I was disappointed, but at least I tried to accomplish what Master Longwei suggested.

"I'm sorry about this," he said. Without another thought, he surprised me with a sucker punch to the mouth. I guess he thought it was the only way to get me to think about my mother since being 'calm' wasn't working. After the first punch, my hippocampus was filled with memories of my mother. Turned out that the punch worked! It helped me to remember my mother as well as tap into my superpowers.

Joy and pain rushed into my brain all at once like waves crashing onto the shore. I thought about my mother's lovely face. The way her eyes would glow when she's happy, dull when she was sad or worried about something or someone. I thought about the time she would smile gracefully whenever we embraced. I thought about the home cooked meals she made before and after work. I thought about the sacrifices she made to make certain I had whatever I needed and wanted. I thought about the time when Mom defended me against Dad when he allowed one of his students to choke me out during the match, nearly killing me. Every feeling and memory of my mother brought tears to my eyes. The joy of seeing her smile and giving me multiple embraces, in addition to the agony I endured when I saw her lying on the bed with her eyes closed and her face pale, death draining her once lovely face dry like a leech sucking blood from someone's anatomy to survive.

Out of the blue, the fear arrived and I was scared shitless.
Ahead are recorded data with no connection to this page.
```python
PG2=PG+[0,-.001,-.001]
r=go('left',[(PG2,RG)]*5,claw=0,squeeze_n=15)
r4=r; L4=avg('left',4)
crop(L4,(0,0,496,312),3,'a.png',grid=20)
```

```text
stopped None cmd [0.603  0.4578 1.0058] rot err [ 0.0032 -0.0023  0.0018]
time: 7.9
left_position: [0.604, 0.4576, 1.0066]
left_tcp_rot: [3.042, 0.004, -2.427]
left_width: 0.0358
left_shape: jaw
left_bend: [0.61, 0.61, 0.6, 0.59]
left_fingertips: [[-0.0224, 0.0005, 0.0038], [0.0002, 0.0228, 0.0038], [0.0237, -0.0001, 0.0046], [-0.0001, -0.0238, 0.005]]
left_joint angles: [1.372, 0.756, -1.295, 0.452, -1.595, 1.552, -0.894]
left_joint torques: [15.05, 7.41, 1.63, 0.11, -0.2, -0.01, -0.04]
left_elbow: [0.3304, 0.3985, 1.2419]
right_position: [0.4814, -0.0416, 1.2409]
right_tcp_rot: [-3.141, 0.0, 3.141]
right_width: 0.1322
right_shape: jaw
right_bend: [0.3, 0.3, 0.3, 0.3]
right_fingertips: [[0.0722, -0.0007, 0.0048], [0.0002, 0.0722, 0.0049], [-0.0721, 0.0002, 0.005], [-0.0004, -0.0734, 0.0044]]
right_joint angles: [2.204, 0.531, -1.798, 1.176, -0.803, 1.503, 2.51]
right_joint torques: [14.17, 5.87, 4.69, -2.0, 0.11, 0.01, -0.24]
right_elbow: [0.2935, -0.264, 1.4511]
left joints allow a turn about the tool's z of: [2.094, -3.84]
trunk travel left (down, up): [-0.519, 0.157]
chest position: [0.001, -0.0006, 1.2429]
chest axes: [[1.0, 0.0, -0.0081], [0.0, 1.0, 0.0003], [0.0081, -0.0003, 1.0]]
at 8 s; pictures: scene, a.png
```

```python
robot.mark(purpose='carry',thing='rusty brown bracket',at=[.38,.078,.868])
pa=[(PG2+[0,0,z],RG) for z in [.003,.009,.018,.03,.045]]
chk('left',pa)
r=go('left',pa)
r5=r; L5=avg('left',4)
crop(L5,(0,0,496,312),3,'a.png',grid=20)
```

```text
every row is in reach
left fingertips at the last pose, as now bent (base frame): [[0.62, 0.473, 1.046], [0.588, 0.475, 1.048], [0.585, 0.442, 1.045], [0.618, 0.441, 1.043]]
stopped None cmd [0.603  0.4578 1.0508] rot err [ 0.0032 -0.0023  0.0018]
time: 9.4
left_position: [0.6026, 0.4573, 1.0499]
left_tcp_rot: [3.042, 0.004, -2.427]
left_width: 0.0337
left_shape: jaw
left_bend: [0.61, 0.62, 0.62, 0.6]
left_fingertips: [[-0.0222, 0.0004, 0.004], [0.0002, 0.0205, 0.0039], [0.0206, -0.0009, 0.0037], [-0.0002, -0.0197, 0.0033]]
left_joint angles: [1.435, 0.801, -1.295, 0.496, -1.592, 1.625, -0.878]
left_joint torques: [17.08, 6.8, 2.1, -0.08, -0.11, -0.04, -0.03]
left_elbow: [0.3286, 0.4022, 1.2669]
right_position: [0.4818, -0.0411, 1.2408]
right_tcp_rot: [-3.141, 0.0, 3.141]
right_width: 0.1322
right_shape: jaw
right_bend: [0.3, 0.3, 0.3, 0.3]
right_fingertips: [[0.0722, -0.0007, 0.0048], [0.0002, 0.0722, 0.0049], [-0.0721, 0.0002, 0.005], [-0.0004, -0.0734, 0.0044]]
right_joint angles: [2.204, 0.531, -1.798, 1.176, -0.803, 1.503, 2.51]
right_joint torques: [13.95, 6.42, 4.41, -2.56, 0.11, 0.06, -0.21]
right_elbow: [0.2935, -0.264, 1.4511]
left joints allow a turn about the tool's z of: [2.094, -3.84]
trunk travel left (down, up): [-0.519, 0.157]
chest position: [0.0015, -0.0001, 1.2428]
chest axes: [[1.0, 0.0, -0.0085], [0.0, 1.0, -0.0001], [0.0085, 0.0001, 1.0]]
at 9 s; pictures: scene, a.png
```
It was devastating. My mother's face was about to fade away. "Stay calm Lui, and push the fear away. It's only a distraction. Concentrate on your mother. Focus… focus, Lui. You can do it." Master Longwei said, encouraging me to keep my mind on her instead of the anxiety. I could hear his voice echoing into my inferior colliculus (ears) from afar, like a voice in the wind.

I did my best to relax, to fight the dread within. But how is that possible when you've lost three loved ones within a month or so time? Grieving over your deceased loved ones is far from simple. It's not as if you can wake up one morning and say, "I think I'll go for an afternoon stroll around the park and pretend that everything is fine," because it's not. And it never will be. I remember one adage, "You don't grieve over someone because you miss them. You do it because you don't want to miss them." That saying alone could not be any realer. It was difficult but I was finally able to reach absolute calmness without allowing various emotions to interfere. I pushed the fear aside and lo and behold, my mother was standing right in front of me. Mom moved closer to me, placing her warm hands on top of mine. She noticed my tears and wiped them in one swift motion.

"I know you will make me proud, son! I believe in you," she said. Then she added, "I love you, Lui." fading away into thin air. At that moment, my eyes turned white and my powers were activated. I did not feel any rage, only courage and confidence. I was in complete control. I finally found my activation key; pain. Whenever I felt tremendous pain by a physical wound to my body, my power gets activated, only to lose self-control. Anger begins to conquer my mind, but I also found a way to eliminate that rage without going overboard.

Thinking about Mom makes the wrath disappear.